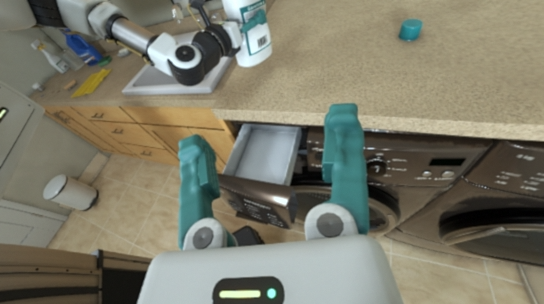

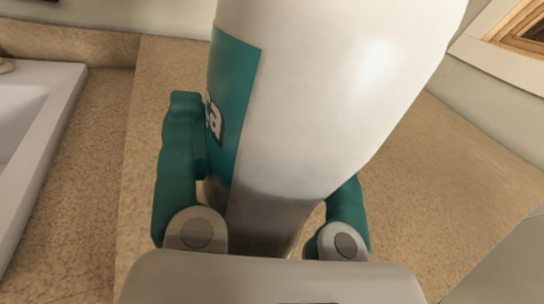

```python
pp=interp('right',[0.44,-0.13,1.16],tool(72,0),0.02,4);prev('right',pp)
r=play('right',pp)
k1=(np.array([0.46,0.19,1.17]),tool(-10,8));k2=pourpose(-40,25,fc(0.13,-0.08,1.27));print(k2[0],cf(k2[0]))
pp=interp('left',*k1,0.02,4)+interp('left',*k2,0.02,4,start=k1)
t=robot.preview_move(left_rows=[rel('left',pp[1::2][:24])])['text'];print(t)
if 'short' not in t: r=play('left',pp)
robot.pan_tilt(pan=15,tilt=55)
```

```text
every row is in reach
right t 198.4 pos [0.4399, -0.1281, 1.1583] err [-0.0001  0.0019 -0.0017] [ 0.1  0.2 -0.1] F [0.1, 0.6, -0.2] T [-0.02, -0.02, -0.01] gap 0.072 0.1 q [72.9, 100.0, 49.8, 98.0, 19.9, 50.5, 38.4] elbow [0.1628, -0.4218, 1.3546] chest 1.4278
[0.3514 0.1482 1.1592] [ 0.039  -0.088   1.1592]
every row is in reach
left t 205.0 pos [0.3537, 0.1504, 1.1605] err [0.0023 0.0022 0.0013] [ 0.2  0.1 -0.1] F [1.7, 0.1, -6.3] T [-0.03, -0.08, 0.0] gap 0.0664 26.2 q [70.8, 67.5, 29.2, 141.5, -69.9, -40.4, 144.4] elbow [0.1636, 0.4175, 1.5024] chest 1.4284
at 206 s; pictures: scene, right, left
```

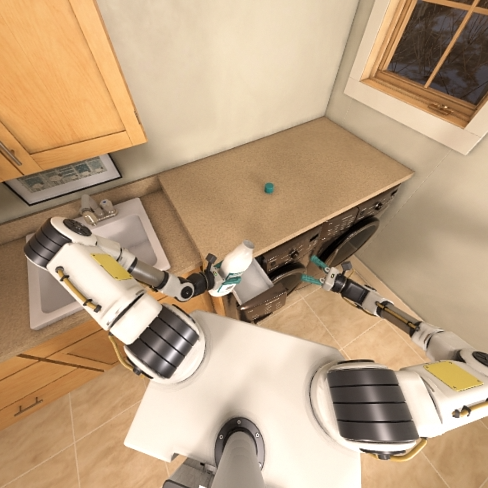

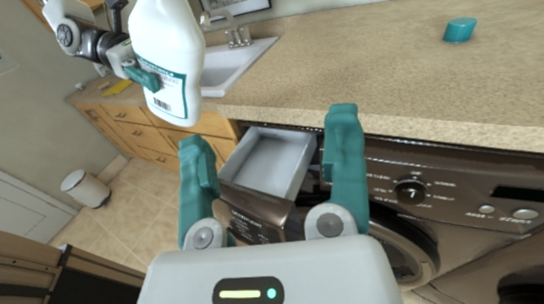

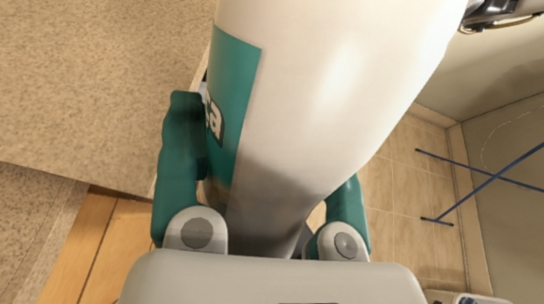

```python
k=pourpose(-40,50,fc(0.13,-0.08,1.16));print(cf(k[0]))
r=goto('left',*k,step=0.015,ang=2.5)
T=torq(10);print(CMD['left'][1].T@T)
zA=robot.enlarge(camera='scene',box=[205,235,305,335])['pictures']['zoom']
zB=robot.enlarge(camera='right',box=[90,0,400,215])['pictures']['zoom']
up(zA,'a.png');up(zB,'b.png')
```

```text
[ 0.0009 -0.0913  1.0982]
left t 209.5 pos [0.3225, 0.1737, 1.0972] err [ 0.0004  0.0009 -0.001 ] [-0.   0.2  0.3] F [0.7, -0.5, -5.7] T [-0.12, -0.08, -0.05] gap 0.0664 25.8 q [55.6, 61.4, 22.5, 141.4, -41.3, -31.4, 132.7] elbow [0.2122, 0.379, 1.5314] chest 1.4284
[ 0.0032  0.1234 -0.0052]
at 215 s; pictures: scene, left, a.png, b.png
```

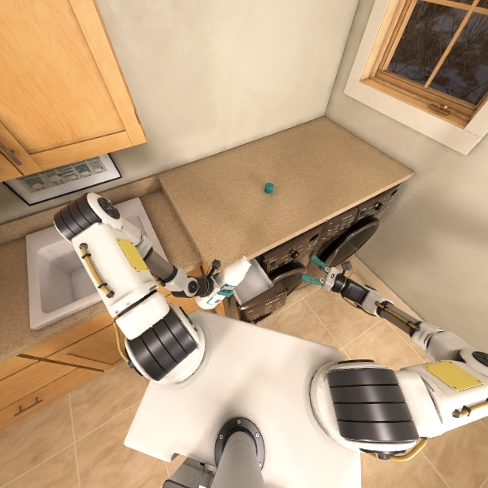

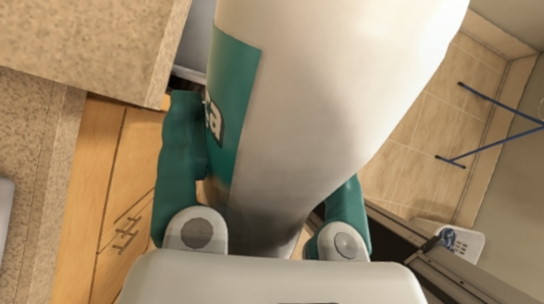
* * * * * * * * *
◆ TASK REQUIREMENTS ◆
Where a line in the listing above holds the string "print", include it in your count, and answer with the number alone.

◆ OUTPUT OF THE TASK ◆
4